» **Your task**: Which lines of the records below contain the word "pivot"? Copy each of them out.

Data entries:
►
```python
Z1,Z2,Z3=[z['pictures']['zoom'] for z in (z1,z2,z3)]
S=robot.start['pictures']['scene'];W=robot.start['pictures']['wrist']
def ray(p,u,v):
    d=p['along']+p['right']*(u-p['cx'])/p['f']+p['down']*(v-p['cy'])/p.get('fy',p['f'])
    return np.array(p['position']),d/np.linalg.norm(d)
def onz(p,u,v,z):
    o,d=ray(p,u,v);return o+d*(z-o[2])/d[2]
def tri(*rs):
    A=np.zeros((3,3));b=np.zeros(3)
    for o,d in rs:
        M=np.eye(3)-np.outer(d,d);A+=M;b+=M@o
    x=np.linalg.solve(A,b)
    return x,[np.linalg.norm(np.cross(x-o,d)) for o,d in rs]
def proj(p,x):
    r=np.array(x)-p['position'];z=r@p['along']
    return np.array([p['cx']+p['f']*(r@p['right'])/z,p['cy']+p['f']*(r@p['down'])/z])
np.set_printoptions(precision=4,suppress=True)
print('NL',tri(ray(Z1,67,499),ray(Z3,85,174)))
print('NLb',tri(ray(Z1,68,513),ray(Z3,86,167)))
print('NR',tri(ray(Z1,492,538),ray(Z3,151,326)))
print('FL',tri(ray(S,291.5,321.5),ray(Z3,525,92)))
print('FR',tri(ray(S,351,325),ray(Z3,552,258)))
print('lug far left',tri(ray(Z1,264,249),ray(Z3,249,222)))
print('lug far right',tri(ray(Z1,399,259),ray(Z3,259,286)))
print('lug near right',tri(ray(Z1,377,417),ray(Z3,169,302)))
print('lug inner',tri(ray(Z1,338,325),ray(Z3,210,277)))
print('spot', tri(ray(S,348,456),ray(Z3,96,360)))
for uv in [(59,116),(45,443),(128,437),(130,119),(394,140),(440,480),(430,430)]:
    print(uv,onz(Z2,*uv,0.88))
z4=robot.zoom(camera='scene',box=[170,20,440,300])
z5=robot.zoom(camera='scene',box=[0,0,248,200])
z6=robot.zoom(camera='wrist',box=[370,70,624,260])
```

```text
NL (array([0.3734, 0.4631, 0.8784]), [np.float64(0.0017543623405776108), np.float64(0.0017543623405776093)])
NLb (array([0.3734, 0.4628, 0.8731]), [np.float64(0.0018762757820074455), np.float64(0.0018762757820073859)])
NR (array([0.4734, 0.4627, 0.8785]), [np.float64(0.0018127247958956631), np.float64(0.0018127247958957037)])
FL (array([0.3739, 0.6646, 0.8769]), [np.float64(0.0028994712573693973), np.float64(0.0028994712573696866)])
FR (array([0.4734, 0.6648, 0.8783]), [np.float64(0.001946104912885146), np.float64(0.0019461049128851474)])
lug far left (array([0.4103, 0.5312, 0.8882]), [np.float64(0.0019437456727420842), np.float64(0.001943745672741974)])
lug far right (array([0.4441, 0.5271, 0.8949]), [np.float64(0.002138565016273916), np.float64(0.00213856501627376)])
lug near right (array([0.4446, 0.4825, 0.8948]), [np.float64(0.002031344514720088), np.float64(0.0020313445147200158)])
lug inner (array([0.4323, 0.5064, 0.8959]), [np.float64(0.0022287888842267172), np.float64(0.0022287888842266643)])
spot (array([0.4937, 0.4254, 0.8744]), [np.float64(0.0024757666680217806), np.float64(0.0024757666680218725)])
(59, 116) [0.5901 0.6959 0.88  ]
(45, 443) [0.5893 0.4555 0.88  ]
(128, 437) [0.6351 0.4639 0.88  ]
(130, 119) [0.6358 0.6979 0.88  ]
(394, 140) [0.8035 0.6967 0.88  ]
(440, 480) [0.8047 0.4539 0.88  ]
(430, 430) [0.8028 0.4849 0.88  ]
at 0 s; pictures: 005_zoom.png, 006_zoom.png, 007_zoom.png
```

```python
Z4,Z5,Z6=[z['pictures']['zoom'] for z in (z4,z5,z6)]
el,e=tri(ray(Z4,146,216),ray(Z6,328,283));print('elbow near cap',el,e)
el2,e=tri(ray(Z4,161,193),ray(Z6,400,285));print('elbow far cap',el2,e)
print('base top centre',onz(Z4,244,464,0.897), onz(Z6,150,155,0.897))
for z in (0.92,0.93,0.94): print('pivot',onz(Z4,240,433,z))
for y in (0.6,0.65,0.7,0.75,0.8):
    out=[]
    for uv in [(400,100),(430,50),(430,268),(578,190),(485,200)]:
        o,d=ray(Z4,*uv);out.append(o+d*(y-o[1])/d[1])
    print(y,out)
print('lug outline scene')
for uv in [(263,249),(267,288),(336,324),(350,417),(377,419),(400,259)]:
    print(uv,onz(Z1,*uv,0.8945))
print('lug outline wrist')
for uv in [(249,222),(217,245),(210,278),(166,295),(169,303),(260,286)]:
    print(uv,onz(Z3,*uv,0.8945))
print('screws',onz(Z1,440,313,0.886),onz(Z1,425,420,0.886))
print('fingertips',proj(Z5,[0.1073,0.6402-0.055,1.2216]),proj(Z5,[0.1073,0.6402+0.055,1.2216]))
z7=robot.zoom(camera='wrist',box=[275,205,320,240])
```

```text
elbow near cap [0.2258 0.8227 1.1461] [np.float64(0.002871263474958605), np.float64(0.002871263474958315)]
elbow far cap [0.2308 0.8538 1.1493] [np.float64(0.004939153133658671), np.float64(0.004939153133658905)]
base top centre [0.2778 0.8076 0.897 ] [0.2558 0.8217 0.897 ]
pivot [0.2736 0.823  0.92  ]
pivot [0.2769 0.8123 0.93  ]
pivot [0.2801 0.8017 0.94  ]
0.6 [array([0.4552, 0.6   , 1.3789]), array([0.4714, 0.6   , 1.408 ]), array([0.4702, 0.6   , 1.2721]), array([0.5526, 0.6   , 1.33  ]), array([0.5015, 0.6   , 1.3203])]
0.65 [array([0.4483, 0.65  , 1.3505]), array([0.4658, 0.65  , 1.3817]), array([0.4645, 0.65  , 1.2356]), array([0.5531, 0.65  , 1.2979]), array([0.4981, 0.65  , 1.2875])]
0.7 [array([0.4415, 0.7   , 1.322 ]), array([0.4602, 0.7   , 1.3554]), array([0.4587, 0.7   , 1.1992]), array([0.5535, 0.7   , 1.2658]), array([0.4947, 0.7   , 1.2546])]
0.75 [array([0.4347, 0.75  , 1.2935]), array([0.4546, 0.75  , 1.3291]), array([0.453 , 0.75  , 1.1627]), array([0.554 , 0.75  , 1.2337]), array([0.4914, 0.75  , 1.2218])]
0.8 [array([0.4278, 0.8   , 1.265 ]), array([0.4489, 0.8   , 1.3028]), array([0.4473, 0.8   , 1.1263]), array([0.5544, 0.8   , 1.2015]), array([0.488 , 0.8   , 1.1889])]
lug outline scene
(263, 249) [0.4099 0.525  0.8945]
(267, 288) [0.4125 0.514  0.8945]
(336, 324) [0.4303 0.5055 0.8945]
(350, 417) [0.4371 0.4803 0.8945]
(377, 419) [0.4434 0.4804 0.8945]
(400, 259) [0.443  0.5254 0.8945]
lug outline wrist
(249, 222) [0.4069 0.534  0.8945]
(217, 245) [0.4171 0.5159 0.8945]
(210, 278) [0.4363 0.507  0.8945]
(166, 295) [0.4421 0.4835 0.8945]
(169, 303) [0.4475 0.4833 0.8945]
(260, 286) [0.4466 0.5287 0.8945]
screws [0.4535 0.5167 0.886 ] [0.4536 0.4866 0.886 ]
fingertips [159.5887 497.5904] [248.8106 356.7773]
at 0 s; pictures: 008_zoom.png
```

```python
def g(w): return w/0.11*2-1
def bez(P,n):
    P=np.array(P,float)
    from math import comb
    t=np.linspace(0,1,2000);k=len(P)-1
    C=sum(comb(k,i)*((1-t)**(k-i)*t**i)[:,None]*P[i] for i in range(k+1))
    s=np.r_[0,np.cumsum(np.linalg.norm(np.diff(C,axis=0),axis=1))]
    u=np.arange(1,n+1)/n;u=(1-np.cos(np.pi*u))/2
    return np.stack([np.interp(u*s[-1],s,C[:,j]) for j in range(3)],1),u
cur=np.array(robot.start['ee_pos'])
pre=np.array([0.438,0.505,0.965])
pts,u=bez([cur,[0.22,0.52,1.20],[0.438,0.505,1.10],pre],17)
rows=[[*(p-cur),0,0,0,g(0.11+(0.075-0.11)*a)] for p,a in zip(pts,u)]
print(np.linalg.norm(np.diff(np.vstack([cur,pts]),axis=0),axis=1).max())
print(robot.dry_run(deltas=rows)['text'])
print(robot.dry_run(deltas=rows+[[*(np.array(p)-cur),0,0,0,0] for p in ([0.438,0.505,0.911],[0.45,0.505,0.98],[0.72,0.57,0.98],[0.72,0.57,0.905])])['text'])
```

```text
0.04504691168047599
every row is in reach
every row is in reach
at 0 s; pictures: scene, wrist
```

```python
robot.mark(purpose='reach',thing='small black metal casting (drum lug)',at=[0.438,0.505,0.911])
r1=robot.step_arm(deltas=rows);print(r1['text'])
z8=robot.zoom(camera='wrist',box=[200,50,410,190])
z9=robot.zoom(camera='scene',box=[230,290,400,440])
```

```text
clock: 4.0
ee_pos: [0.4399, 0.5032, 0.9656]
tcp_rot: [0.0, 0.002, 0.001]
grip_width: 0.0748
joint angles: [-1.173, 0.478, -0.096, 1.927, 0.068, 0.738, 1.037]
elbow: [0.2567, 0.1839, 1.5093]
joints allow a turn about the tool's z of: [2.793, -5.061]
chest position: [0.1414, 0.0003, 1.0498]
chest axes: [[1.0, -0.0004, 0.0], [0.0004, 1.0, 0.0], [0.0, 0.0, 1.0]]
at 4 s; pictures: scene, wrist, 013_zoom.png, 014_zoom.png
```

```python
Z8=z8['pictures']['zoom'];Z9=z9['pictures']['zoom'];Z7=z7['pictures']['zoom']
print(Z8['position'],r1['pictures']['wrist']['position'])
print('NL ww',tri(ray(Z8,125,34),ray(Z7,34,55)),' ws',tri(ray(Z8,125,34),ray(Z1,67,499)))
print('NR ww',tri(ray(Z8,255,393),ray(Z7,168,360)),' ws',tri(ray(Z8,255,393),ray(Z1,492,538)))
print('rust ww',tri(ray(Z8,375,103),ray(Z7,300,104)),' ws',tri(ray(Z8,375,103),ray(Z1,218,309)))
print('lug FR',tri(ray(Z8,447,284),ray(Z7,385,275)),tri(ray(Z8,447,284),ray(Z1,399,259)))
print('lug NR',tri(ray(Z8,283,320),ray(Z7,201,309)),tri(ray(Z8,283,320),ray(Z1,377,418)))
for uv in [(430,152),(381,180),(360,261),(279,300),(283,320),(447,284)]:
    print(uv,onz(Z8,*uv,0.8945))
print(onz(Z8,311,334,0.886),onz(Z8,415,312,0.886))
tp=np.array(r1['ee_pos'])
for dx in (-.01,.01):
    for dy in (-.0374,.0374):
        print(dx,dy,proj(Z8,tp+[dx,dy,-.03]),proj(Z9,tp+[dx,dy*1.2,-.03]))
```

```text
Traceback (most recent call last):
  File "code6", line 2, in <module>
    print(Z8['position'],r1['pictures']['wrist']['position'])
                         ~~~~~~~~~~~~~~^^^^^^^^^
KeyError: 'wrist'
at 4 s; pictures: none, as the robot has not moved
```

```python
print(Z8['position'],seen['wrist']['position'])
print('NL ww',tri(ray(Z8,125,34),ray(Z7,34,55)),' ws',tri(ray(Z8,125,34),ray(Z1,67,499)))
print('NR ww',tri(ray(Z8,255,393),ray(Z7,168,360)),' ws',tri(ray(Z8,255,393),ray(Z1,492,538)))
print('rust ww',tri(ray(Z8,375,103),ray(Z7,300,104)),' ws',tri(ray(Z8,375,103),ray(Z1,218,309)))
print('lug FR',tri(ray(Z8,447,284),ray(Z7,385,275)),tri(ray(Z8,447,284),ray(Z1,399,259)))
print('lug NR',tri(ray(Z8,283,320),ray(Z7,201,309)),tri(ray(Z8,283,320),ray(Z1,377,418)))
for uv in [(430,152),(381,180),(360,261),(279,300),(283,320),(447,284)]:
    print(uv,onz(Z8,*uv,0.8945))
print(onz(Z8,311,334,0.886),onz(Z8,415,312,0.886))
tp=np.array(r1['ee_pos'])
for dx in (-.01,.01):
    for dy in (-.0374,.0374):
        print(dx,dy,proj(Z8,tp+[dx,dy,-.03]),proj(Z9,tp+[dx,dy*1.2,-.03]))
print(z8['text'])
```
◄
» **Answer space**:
for z in (0.92,0.93,0.94): print('pivot',onz(Z4,240,433,z))
pivot [0.2736 0.823  0.92  ]
pivot [0.2769 0.8123 0.93  ]
pivot [0.2801 0.8017 0.94  ]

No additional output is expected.